Furthermore, several genes involved in FGF signaling contribute to specific placode formation. Sprouty (Spry) functions as an intracellular negative feedback regulator of FGF signaling in several developmental contexts [97,98,99]. Spry is expressed in an FGF-dependent manner [100,101], and in mouse embryos, conditional knockout of Spry1 causes defective craniofacial and cardiac development, indicating the importance of NC formation [102]. Spry1 and Spry2 are expressed in posterior PPE and participate in otic placode formation by inhibiting FGF signaling [103,104]. Spry1 and Spry2 also contribute to epibranchial placode formation and neuronal differentiation [105]. Malformation of otic placode by Spry1 and Spry2 knockdown was rescued by haploinsufficiency of Fgf8 gene function, suggesting the importance of feedback loop-based fine tuning of FGF signaling (Figure 4C) [105]. Similar expression of fgf (Sef) regulates Ras-MAPK signaling, as well as other types of signaling [61,106]. In both zebrafish and Xenopus embryos, Sef is expressed in an FGF signaling-dependent manner, whereas FGF target gene expression is suppressed by Sef overexpression. Injection with Sef MO expanded the Fgf8 expression region in the midbrain–hindbrain boundary (MHB) [107]. In chick embryos, Sef is expressed in otic placode [108], suggesting negative feedback loop regulation via Sef, at least in otic placode (Figure 4C).

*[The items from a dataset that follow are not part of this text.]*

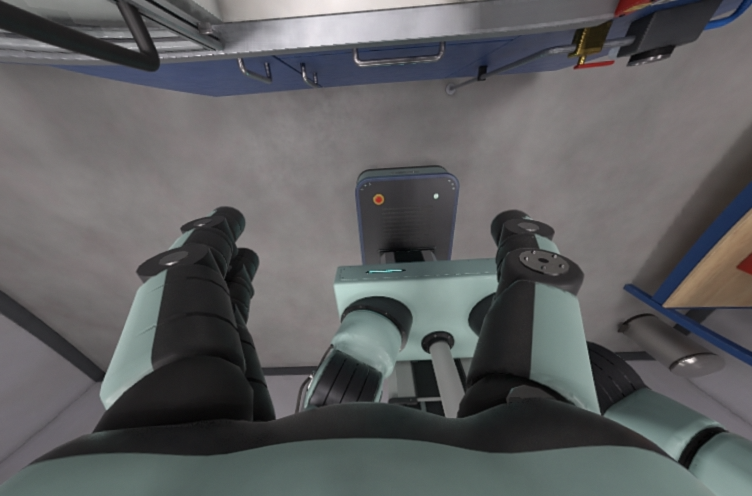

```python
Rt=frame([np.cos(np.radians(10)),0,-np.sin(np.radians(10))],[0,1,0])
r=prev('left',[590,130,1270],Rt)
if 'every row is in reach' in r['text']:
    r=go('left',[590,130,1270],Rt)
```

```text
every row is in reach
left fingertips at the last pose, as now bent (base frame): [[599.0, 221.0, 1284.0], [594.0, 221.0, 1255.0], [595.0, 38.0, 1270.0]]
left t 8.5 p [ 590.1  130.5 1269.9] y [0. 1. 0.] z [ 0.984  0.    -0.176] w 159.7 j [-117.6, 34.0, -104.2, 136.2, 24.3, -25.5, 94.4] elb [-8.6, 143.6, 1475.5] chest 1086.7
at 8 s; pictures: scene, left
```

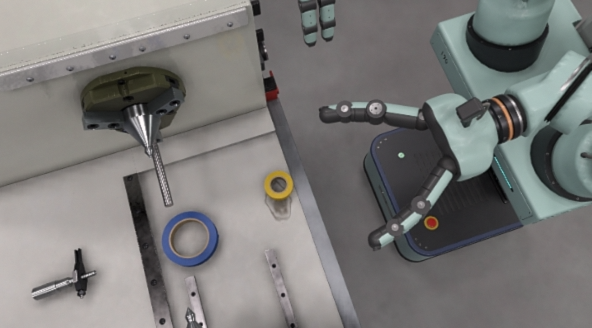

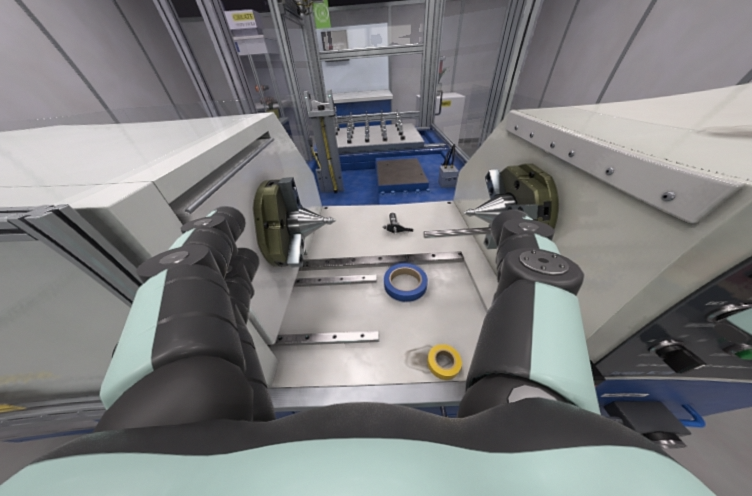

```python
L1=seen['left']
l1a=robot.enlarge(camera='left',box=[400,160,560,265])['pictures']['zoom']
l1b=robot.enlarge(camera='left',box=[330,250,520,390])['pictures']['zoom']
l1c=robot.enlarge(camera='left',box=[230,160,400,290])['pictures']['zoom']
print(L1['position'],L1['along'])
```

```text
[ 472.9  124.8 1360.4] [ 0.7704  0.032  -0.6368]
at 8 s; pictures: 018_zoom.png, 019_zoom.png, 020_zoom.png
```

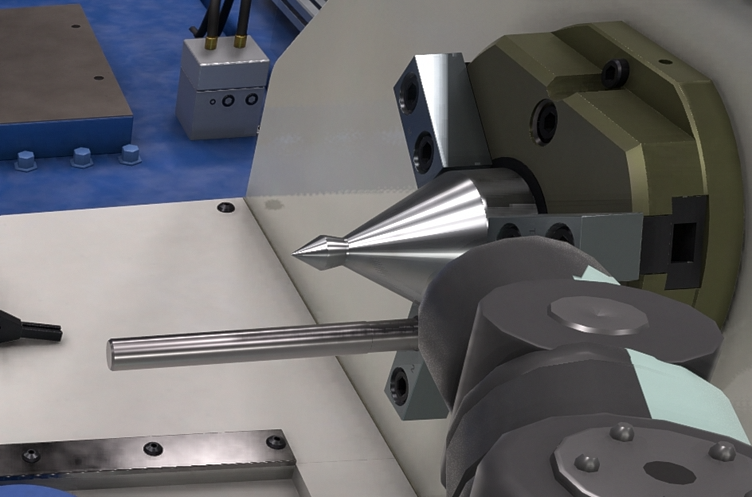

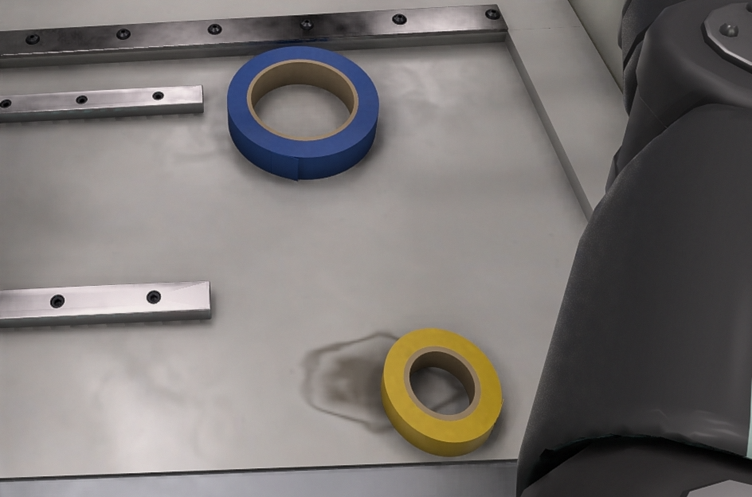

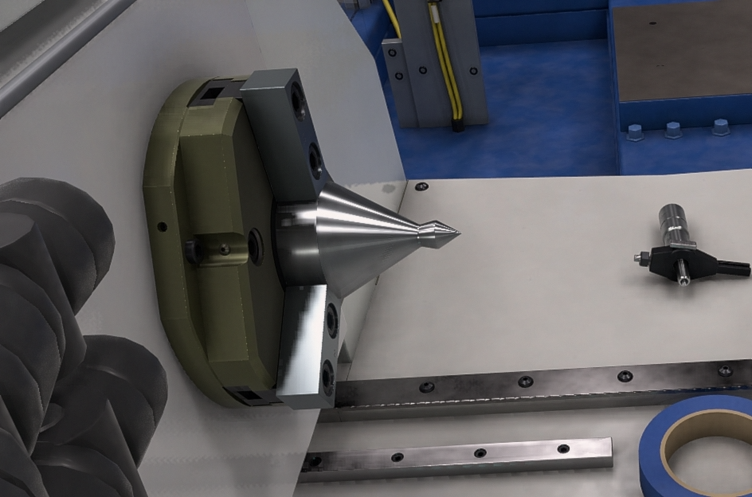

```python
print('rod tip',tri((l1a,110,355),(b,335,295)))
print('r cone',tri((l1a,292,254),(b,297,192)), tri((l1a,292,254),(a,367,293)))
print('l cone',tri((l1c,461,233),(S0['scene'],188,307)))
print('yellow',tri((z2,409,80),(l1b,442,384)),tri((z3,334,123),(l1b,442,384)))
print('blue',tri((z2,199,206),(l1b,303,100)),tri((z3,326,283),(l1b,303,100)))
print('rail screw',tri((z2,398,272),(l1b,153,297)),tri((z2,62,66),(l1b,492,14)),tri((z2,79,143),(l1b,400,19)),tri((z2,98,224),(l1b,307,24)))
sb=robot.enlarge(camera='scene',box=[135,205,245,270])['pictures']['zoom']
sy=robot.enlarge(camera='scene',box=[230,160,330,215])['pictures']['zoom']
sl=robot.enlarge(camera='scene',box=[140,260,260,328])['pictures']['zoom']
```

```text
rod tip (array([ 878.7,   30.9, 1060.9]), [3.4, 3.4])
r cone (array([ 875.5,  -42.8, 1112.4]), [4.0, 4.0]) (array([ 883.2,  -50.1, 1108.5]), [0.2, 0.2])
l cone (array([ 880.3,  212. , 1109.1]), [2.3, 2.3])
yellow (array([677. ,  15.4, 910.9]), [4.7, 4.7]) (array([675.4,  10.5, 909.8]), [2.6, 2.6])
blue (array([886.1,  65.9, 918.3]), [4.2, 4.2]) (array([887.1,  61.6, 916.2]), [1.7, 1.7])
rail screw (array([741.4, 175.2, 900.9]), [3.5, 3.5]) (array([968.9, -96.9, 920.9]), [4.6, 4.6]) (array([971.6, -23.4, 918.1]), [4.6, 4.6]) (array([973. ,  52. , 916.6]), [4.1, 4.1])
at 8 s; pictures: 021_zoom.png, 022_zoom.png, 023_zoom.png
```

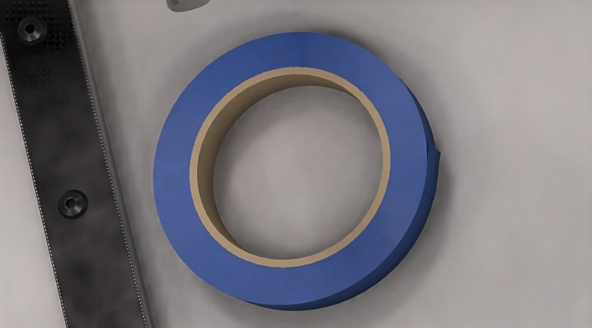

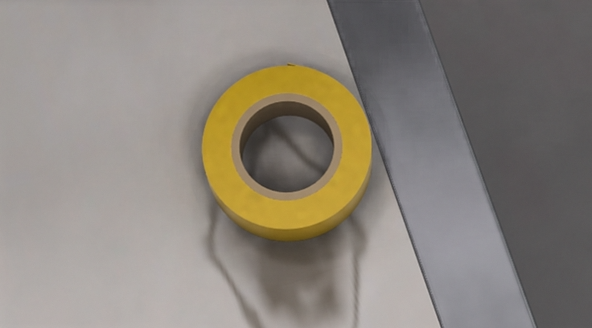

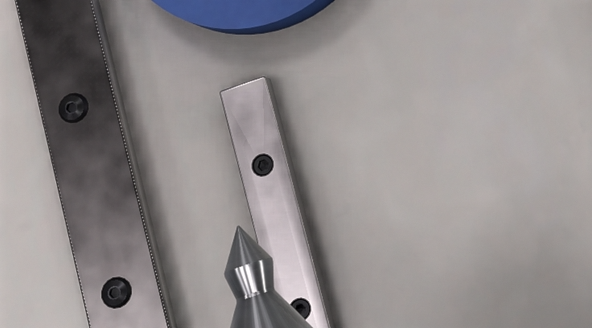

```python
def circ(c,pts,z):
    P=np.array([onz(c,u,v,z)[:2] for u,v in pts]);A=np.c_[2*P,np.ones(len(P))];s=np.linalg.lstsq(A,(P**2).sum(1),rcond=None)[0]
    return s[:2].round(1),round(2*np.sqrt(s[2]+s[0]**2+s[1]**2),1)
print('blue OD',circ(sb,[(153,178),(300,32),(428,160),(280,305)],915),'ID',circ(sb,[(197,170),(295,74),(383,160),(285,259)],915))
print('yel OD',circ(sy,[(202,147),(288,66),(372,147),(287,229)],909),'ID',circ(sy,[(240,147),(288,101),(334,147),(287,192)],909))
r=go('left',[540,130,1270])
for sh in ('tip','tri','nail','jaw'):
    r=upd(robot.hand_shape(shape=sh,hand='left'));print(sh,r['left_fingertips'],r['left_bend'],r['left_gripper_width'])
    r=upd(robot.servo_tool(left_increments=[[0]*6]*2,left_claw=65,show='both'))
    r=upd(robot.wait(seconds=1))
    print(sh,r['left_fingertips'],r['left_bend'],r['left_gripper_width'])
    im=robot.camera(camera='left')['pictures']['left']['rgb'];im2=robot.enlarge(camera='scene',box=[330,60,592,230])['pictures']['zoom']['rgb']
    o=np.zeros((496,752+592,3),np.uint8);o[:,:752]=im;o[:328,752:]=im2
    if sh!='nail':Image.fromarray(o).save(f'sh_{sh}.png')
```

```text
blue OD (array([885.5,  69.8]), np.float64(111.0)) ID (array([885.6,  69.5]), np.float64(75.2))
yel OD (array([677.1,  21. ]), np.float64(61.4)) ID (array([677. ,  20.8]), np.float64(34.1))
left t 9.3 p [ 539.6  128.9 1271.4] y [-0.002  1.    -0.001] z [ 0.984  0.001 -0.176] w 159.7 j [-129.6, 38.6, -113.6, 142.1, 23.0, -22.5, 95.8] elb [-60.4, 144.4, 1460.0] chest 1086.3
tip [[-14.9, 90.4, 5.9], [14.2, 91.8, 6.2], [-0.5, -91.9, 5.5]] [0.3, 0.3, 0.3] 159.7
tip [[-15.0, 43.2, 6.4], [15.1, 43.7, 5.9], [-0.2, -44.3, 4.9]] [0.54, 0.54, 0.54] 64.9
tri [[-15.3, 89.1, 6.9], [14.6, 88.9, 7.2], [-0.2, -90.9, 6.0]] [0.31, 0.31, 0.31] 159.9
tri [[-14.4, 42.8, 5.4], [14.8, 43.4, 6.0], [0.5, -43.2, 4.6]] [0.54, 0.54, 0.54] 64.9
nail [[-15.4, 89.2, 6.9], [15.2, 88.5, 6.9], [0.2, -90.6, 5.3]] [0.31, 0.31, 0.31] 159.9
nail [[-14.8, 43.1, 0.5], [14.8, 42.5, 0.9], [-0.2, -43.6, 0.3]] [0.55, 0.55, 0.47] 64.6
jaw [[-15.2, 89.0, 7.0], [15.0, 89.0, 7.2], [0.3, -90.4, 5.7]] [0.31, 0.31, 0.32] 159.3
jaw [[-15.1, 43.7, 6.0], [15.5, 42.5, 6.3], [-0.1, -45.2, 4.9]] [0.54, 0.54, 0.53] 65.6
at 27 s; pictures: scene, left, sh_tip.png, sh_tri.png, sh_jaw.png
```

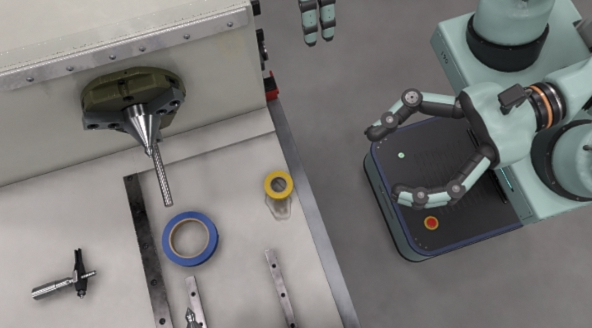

RA signaling functions cooperatively with FGF signaling. RA nuclear receptor, RARa2, reduced the expression of Ripply3, Tbx1 and Six1. As shown above, Ripply3 suppresses FGF signaling, suggesting that RA and FGF signaling form a negative feedback loop via these genes [109]. Pitx2c is induced by RA and promotes transcription of Fgf8, followed by upregulation of Cyp26c1 (an RA metabolizing enzyme) expression adjacent to the PPE. This negative feedback regulation via both FGF and RA signaling suggests a role in PPE specification [110]. In otic vesicle formation, FGF signaling is required for aldh3 (RA synthesizing enzyme) expression, whereas RA treatment itself downregulates fgf8 expression, resulting in feedback loop formation [111].

6. Conclusions

In this review, we discussed the role of signaling pathways in PPE formation. In particular, we focused on BMP and FGF signaling and showed examples of their feedback regulation in PPE patterning. Signal adjustment is obviously important not only to form clear boundaries, but also to pattern narrow areas robustly. In particular, feedback adjustment contributes to noise suppression, which reduces signal fluctuation, and contributes to robust acquisition of patterns.

7. Future Directions

Further analysis is needed to fully elucidate the mechanisms of formation of the PPE region, the NP, the NC, and the epidermis. In addition, other experimental approaches may be important: one of them is to artificially change the feedback cycle by changing the intron length of a target gene and examining the effect on PPE formation [112]. Furthermore, other principles may need to be considered. One of these is mechanical regulation. Recently, a study using human pluripotent stem cells indicated that NPB fate determination is affected by external forces via changes in BMP signaling [113]. For directional migration of NC cells, a gradient of stiffness in surrounding cells, so-called “durotaxis”, is important [114]. Additionally, our studies indicate that there is a difference in cell tension between neural and epidermal ectoderm [115,116]. From these results, it appears that mechanical forces may contribute to form each ectodermal region and to establish their properties. Another point concerns extracellular control of ligand diffusion. Various molecules, including ECM, membrane protein (receptors, etc.), and other cellular processes, including endocytosis, affect ligand diffusion; thus, these mechanisms are also expected to contribute to ectoderm patterning. Other studies report that ECM protein is involved in NC/PPE formation [70]. In addition, anos1, which associates with FGF ligands, also binds to heparan sulfate (HS) [60,117]. By investigating the contributions of these mechanisms to regulation of intracellular signaling, we will better understand the robust and precise system of embryonic pattern formation.